Il governo vuole stimolare gli investimenti spagnoli in Italia e rafforzare i legami per influenzare l’UE

MADRID, 20 ottobre (EUROPA PRESS) –

Il ministro degli Affari esteri, dell’UE e della cooperazione ha deciso questo martedì di unire le forze con l’Italia per influenzare congiuntamente le principali sfide che l’UE deve affrontare, tra cui la riforma dell’immigrazione, l’unione economica e monetaria e il processo di riforma della stessa Unione, finora ritardato dalla pandemia.

Lo ha notato durante la sua partecipazione al 17 ° Forum di dialogo Italia-Spagna a Roma. Il forum è rivolto agli imprenditori e alla società civile, e González Laya aveva sperato che contribuisse a rafforzare i legami economici e di investimento in quanto avrebbe fornito “la forza necessaria per guidare questo progetto europeo”.

“Quando guardo i numeri vedo che c’è molto che può essere migliorato”, ha detto, sottolineando che gli investimenti spagnoli in Italia sono cinque volte meno che nella direzione opposta.

“Non è un caso e non è che le aziende spagnole come l’Italia meno della Spagna italiana. Ci sono compiti davanti a noi, compiti da risolvere, per incoraggiare le riforme”, ha continuato. Un modo per farlo, a suo avviso, potrebbe essere il Fondo europeo di recupero, i cui principali beneficiari saranno la Spagna e l’Italia, in quanto potrebbe servire per avviare progetti comuni.

González Laya ha difeso che questo è un “momento straordinario” per mostrare come due paesi, che ospitano un quarto della popolazione europea, sono “in prima linea” nel promuovere una ripresa economica trasformativa.

Ha affermato che non c’è “concorrenza” tra il collega italiano Luigi Di Maio, ma “una grande determinazione a lavorare insieme per promuovere i rapporti con e attraverso di loro con l’Ue”.

Il ministro ha sottolineato che entrambi i paesi sono europei, paesi del Mediterraneo, “vicini dell’Africa, amici degli Stati Uniti e con buoni rapporti con la Cina”, hanno entrambi sofferto della pandemia di Covid e vogliono lavorare insieme affinché “l’Europa giochi un ruolo più rilevante nel mondo” .

Entrambi i ministri hanno parlato della necessità di lavorare insieme sulla prossima riforma dell’UE alla prossima conferenza sul futuro dell’Europa.

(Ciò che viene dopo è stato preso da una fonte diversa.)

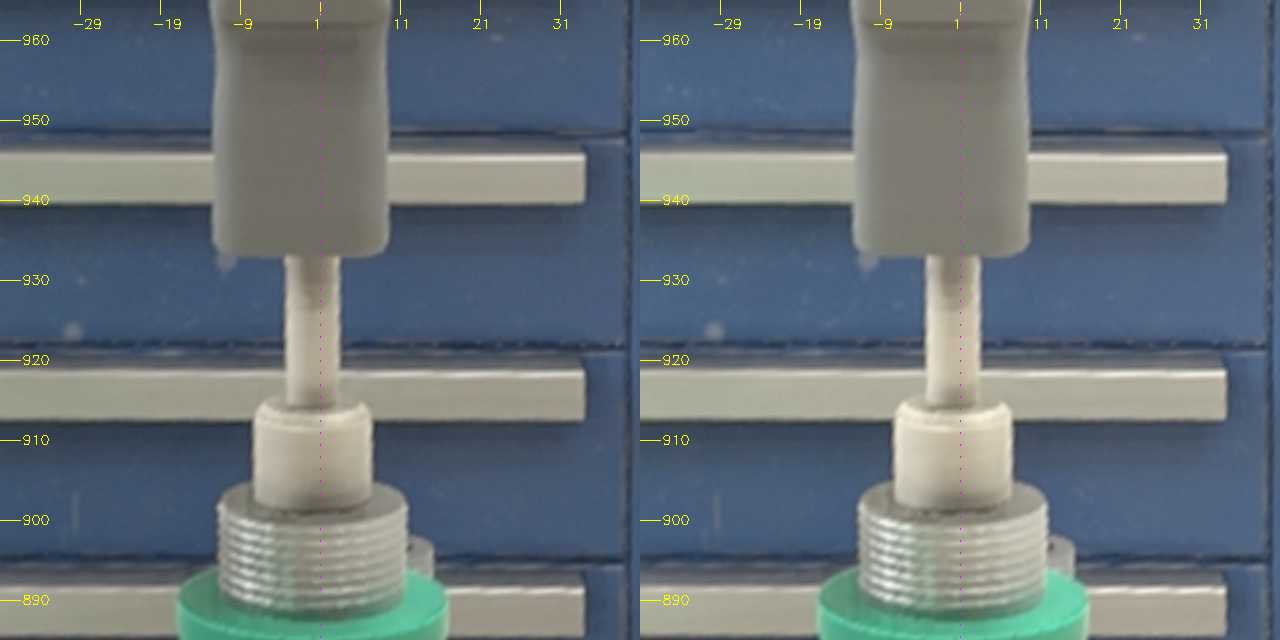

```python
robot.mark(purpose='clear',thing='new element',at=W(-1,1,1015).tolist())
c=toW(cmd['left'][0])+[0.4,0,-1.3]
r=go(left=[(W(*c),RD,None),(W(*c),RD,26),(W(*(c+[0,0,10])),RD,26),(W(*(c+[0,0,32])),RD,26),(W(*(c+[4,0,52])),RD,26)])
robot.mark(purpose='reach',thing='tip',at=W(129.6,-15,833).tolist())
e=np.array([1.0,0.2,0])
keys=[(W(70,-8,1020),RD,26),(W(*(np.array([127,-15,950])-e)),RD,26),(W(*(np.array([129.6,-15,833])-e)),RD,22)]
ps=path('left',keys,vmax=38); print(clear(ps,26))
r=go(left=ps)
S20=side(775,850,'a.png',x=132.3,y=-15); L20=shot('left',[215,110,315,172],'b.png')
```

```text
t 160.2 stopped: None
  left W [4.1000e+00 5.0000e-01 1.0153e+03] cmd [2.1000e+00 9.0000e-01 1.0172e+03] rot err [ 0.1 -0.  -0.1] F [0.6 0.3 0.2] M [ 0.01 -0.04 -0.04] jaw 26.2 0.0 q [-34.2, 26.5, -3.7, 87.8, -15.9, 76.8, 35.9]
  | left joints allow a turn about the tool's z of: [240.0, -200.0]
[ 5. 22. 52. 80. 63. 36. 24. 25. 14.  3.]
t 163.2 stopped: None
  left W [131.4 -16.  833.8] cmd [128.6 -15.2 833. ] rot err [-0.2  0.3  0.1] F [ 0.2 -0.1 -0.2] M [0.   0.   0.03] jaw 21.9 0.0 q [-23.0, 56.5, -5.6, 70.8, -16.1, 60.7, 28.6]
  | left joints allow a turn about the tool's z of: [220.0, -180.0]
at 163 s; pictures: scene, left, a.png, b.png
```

Per González Laya, questa conferenza non dovrebbe occuparsi solo di questioni interne, ma anche del ruolo dell’Europa nel mondo.

RIFORMA DELL’IMMIGRAZIONE

A livello interno, è del parere che l’UE debba lavorare in un’unione economica e monetaria (UEM) più stretta, perché “per essere forti all’estero devono essere poste solide basi” e in una riforma dell’immigrazione, i canali legali per l’Europa si apre, combattendo le reti commerciali, impegnandosi per l’asilo internazionale e i principi dei rifugiati e la cooperazione con i paesi di origine e di transito.

A livello esterno, ritiene che il ruolo dell’UE dovrebbe essere quello di fare affidamento su un maggiore multilateralismo da una “autonomia strategica” che non ha definito come “autosufficienza” ma come capacità di non impegnarsi in tale fare ciò che non vuoi fare.

In particolare, sostiene che l’Europa deve lavorare per un “sistema sanitario internazionale più forte” poiché l’OMS ha dimostrato di avere “buona volontà ma meno capacità” di affrontare la crisi del coronavirus.

In secondo luogo, ha sottolineato che il dibattito sulla restituzione della produzione di vari beni in Europa dovrebbe svolgersi “in un sistema commerciale aperto e non da una prospettiva protezionistica”.

Il punto successivo sono le tecnologie emergenti, dove ritiene che l’Europa abbia un compito imminente per stabilire standard tecnologici che garantiscano la protezione dei dati e la privacy, un migliore governo digitale, in modo che le tecnologie di intelligenza artificiale e sorveglianza rispondano a “criteri etici” e una tassazione “giusta” perché “non può esserci alcuna parte dell’economia che non sia tassata solo perché non la vediamo”.

Infine, ha menzionato la sostenibilità, sia nella lotta al cambiamento climatico, per la crescita sostenibile, la giustizia o l’uguaglianza di genere. Tutto questo, secondo lui, è ciò che Spagna e Italia possono promuovere insieme.